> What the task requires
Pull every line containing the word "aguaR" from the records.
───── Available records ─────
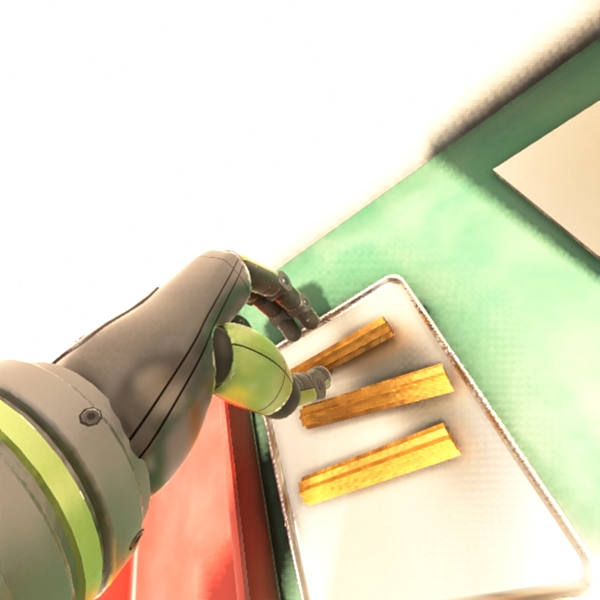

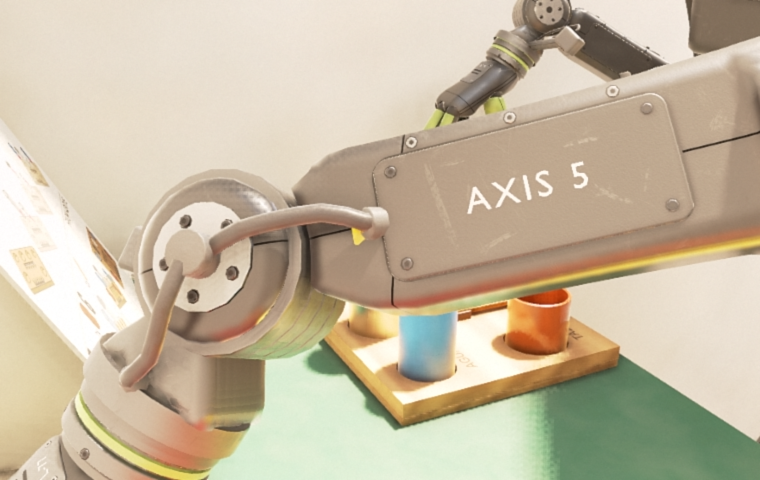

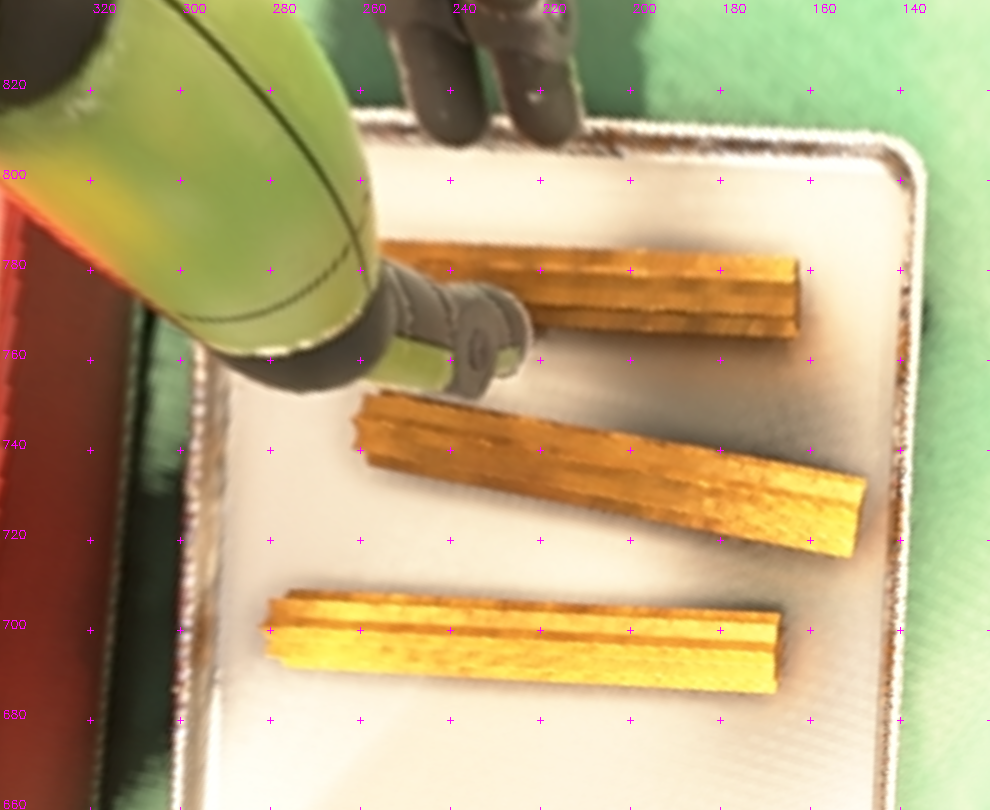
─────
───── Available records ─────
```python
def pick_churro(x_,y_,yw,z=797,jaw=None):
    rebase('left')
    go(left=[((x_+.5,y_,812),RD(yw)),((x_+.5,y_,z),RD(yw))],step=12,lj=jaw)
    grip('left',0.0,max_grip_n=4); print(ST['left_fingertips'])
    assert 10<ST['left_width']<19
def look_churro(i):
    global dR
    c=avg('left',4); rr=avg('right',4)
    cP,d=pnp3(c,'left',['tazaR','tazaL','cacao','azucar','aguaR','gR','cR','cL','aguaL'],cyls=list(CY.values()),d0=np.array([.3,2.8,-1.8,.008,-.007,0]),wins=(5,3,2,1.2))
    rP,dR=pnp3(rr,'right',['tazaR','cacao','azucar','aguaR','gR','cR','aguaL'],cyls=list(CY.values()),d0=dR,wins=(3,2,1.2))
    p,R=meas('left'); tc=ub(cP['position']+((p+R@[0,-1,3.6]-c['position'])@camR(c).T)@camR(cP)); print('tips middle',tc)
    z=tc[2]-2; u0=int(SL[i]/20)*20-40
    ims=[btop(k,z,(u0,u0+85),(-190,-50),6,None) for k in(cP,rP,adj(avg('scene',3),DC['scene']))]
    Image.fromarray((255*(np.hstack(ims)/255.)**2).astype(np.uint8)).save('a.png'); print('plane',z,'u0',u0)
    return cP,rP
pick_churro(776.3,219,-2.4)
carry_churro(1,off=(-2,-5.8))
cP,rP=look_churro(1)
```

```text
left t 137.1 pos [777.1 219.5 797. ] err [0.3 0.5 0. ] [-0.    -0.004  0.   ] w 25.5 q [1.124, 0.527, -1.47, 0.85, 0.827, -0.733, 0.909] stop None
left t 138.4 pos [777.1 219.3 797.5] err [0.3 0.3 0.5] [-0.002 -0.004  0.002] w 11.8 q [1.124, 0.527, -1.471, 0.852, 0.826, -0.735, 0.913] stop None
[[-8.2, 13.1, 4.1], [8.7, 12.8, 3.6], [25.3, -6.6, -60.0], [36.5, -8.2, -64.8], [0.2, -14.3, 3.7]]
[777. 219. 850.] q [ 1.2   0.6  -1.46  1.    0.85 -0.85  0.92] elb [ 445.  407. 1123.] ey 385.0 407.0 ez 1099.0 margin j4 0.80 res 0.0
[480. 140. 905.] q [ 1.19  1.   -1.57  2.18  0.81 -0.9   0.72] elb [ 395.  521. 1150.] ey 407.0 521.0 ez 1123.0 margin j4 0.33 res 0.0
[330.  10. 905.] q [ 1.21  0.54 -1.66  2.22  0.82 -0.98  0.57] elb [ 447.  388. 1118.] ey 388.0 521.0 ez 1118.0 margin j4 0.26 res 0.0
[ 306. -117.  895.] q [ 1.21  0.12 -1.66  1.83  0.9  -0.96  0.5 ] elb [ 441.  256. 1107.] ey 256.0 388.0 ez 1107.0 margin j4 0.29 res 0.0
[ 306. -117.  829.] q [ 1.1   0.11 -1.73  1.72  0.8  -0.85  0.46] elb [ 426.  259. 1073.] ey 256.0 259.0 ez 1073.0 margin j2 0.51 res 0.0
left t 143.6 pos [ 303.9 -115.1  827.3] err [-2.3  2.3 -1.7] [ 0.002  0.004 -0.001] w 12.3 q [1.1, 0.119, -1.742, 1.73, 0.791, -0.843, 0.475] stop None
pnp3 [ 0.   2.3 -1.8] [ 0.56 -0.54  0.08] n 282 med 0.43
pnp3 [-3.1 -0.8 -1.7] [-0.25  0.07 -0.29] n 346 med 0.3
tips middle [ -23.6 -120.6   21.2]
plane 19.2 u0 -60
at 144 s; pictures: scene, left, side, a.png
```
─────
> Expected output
    cP,d=pnp3(c,'left',['tazaR','tazaL','cacao','azucar','aguaR','gR','cR','cL','aguaL'],cyls=list(CY.values()),d0=np.array([.3,2.8,-1.8,.008,-.007,0]),wins=(5,3,2,1.2))
    rP,dR=pnp3(rr,'right',['tazaR','cacao','azucar','aguaR','gR','cR','aguaL'],cyls=list(CY.values()),d0=dR,wins=(3,2,1.2))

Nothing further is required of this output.